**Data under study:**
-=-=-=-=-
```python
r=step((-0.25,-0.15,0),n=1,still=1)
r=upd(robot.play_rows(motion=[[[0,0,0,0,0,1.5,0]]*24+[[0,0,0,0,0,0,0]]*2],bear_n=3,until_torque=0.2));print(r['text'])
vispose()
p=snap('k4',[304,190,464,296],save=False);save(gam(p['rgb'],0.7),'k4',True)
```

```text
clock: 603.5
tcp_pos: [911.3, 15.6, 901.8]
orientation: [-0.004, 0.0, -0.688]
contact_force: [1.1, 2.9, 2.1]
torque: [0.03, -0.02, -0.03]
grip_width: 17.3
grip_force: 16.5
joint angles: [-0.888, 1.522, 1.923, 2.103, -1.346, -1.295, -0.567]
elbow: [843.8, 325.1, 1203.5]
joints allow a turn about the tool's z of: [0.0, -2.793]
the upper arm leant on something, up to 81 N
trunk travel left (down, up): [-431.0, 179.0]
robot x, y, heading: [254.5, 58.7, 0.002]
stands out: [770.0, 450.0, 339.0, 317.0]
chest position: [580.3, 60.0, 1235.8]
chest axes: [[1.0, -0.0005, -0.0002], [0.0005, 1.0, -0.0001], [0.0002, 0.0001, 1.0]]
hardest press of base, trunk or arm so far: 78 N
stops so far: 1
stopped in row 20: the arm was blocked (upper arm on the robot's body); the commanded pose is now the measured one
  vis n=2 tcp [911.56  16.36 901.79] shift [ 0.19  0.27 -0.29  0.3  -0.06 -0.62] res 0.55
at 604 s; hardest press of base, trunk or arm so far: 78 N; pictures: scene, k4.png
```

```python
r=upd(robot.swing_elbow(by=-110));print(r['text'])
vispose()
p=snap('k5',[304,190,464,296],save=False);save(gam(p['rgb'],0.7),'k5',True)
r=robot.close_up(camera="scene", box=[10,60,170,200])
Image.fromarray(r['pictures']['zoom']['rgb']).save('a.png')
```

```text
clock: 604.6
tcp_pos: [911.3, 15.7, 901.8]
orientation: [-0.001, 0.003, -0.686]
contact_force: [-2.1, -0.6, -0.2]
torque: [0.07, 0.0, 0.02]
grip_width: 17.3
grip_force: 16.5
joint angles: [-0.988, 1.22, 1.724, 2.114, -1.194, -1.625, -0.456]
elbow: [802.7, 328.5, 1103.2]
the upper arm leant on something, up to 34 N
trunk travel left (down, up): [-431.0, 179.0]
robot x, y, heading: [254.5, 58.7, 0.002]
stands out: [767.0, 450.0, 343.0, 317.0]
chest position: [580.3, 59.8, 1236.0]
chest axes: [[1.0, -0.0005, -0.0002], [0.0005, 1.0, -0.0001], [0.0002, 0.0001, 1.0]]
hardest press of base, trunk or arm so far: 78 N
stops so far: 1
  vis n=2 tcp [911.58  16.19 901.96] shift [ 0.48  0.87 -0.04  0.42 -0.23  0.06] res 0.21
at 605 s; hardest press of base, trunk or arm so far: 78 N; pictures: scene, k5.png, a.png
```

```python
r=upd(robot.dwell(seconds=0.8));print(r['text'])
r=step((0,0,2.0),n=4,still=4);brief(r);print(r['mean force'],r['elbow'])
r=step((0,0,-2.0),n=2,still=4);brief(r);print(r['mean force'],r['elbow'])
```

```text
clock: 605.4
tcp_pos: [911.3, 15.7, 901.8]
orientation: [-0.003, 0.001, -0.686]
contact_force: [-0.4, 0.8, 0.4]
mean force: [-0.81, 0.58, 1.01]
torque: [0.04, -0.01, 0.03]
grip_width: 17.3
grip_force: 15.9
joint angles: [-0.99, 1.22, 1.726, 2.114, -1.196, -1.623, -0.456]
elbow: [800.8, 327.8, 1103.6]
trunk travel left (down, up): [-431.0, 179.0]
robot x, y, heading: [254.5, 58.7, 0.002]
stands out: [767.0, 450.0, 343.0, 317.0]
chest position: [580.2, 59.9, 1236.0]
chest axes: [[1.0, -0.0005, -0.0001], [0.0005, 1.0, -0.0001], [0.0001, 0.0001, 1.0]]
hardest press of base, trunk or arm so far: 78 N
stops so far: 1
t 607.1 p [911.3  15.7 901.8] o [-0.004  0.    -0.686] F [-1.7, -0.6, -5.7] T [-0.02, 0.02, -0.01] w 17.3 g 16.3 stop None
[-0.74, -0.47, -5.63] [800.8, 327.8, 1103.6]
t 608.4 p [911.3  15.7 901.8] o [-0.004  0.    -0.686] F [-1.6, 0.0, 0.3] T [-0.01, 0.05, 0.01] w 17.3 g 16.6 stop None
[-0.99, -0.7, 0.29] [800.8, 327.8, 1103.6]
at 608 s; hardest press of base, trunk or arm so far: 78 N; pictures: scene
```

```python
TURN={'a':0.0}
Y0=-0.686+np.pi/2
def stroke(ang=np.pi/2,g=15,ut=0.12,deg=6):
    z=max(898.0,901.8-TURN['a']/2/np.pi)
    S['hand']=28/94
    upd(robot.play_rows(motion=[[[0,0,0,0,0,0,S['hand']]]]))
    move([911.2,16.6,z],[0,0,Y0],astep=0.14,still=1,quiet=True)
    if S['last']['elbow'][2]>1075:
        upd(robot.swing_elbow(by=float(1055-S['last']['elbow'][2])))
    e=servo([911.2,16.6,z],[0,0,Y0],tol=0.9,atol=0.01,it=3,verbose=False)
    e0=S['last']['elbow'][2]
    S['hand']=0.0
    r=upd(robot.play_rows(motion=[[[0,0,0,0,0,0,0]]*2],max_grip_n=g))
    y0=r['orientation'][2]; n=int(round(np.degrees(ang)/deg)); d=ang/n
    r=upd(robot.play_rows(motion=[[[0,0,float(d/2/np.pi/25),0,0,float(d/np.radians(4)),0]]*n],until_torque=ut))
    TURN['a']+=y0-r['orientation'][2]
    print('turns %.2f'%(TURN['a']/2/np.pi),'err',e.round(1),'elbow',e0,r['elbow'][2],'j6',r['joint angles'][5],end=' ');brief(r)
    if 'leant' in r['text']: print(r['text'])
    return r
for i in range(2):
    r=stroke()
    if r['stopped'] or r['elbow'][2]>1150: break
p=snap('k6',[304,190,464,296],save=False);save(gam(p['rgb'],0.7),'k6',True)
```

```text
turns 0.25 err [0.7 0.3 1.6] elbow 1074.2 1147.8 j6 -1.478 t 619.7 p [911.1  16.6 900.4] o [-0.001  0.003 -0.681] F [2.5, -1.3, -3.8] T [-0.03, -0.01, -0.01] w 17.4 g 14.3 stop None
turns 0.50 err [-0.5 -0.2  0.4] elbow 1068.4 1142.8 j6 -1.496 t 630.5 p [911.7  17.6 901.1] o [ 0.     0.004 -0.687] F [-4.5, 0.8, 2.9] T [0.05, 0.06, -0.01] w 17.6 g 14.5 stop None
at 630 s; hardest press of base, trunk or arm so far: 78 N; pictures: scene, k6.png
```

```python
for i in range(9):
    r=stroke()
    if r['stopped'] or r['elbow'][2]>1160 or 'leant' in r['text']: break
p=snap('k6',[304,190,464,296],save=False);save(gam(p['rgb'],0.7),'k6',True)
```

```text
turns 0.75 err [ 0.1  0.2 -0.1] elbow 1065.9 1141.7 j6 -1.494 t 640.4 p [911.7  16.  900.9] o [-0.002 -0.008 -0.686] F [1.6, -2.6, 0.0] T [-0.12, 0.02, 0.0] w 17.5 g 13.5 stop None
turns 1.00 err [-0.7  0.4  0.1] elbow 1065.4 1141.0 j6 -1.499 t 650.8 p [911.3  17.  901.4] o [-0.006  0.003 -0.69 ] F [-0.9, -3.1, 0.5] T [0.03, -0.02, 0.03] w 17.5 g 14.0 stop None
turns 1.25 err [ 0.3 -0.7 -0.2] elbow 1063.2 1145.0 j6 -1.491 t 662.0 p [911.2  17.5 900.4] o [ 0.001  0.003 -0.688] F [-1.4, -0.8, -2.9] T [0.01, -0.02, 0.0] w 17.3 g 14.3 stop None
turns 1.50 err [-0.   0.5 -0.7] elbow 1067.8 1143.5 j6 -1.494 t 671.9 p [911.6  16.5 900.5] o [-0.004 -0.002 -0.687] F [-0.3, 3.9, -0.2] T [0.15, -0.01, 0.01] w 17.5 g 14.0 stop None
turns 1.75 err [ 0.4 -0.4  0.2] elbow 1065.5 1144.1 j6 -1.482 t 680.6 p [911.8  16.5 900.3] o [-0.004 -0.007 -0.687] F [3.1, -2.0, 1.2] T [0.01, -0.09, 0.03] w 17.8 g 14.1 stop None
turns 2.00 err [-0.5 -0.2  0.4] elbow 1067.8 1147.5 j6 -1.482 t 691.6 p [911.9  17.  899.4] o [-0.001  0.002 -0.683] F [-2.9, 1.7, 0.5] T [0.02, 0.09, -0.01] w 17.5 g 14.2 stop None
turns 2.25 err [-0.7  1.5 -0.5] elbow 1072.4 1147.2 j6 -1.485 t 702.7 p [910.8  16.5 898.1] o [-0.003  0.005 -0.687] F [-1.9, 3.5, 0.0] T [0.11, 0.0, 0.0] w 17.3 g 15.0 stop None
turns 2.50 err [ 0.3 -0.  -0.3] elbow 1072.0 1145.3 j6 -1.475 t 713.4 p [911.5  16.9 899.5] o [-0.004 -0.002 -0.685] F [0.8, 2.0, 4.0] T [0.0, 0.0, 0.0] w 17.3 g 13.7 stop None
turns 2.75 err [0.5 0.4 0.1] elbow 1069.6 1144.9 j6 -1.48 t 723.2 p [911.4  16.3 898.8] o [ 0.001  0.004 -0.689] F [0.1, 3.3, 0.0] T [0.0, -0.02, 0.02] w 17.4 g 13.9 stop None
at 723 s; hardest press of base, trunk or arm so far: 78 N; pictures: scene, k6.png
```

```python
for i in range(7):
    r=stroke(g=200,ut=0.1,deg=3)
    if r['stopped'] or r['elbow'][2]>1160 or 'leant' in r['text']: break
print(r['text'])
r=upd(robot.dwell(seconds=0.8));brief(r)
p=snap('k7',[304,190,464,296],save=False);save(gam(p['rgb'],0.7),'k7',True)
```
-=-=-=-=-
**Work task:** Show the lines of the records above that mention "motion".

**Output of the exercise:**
r=upd(robot.play_rows(motion=[[[0,0,0,0,0,1.5,0]]*24+[[0,0,0,0,0,0,0]]*2],bear_n=3,until_torque=0.2));print(r['text'])
    upd(robot.play_rows(motion=[[[0,0,0,0,0,0,S['hand']]]]))
    r=upd(robot.play_rows(motion=[[[0,0,0,0,0,0,0]]*2],max_grip_n=g))
    r=upd(robot.play_rows(motion=[[[0,0,float(d/2/np.pi/25),0,0,float(d/np.radians(4)),0]]*n],until_torque=ut))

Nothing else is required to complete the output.